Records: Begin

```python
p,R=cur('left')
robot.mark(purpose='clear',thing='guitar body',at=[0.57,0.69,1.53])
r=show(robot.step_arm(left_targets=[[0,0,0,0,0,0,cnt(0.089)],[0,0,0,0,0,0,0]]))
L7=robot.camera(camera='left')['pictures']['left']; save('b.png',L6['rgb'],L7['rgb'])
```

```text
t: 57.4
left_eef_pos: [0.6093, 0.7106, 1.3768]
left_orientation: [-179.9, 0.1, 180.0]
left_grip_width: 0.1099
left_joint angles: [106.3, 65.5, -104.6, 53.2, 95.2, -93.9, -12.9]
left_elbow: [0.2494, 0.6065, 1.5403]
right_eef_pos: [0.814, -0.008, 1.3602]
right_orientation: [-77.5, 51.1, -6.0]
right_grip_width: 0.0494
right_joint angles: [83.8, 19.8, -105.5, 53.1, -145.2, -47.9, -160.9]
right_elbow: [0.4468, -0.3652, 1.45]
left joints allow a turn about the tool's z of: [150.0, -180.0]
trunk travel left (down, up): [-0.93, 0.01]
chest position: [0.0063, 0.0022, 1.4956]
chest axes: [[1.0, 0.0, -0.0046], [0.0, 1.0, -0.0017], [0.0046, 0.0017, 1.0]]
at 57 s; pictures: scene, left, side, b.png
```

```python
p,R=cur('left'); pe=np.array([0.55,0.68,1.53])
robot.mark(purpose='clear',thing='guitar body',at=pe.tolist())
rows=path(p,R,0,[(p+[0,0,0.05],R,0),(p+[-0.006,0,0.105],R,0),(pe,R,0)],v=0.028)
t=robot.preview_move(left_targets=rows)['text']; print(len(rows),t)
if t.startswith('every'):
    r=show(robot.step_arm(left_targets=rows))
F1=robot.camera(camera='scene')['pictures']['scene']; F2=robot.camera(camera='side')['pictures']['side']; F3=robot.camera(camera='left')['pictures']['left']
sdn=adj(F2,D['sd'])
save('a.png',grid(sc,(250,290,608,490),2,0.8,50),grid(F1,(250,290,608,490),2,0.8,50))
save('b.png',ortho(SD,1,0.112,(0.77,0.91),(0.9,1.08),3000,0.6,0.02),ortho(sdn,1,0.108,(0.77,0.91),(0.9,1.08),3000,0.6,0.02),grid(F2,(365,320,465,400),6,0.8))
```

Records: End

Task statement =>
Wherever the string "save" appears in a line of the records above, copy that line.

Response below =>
L7=robot.camera(camera='left')['pictures']['left']; save('b.png',L6['rgb'],L7['rgb'])
save('a.png',grid(sc,(250,290,608,490),2,0.8,50),grid(F1,(250,290,608,490),2,0.8,50))
save('b.png',ortho(SD,1,0.112,(0.77,0.91),(0.9,1.08),3000,0.6,0.02),ortho(sdn,1,0.108,(0.77,0.91),(0.9,1.08),3000,0.6,0.02),grid(F2,(365,320,465,400),6,0.8))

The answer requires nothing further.